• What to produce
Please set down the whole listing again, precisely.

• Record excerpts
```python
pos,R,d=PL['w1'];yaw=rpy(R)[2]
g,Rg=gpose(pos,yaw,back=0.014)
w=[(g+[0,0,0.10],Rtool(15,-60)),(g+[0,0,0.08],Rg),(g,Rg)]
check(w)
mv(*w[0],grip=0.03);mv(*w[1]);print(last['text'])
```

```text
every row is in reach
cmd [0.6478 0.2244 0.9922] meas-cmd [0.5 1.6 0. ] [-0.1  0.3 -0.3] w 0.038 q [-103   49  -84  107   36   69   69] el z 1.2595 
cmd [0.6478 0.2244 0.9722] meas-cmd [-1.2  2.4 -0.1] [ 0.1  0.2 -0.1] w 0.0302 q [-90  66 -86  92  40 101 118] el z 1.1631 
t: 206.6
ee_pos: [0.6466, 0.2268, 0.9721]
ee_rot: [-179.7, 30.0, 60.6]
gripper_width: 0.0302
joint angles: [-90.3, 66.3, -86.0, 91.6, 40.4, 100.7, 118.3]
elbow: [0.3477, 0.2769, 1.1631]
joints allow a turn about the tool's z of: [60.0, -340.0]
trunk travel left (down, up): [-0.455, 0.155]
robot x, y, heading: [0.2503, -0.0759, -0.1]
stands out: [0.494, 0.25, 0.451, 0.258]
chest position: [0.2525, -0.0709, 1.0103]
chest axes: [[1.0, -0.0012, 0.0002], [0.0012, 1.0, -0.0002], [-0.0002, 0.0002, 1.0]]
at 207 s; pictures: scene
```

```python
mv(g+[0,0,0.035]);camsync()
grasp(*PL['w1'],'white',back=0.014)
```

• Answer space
```python
pos,R,d=PL['w1'];yaw=rpy(R)[2]
g,Rg=gpose(pos,yaw,back=0.014)
w=[(g+[0,0,0.10],Rtool(15,-60)),(g+[0,0,0.08],Rg),(g,Rg)]
check(w)
mv(*w[0],grip=0.03);mv(*w[1]);print(last['text'])
```

```text
every row is in reach
cmd [0.6478 0.2244 0.9922] meas-cmd [0.5 1.6 0. ] [-0.1  0.3 -0.3] w 0.038 q [-103   49  -84  107   36   69   69] el z 1.2595 
cmd [0.6478 0.2244 0.9722] meas-cmd [-1.2  2.4 -0.1] [ 0.1  0.2 -0.1] w 0.0302 q [-90  66 -86  92  40 101 118] el z 1.1631 
t: 206.6
ee_pos: [0.6466, 0.2268, 0.9721]
ee_rot: [-179.7, 30.0, 60.6]
gripper_width: 0.0302
joint angles: [-90.3, 66.3, -86.0, 91.6, 40.4, 100.7, 118.3]
elbow: [0.3477, 0.2769, 1.1631]
joints allow a turn about the tool's z of: [60.0, -340.0]
trunk travel left (down, up): [-0.455, 0.155]
robot x, y, heading: [0.2503, -0.0759, -0.1]
stands out: [0.494, 0.25, 0.451, 0.258]
chest position: [0.2525, -0.0709, 1.0103]
chest axes: [[1.0, -0.0012, 0.0002], [0.0012, 1.0, -0.0002], [-0.0002, 0.0002, 1.0]]
at 207 s; pictures: scene
```

```python
mv(g+[0,0,0.035]);camsync()
grasp(*PL['w1'],'white',back=0.014)
```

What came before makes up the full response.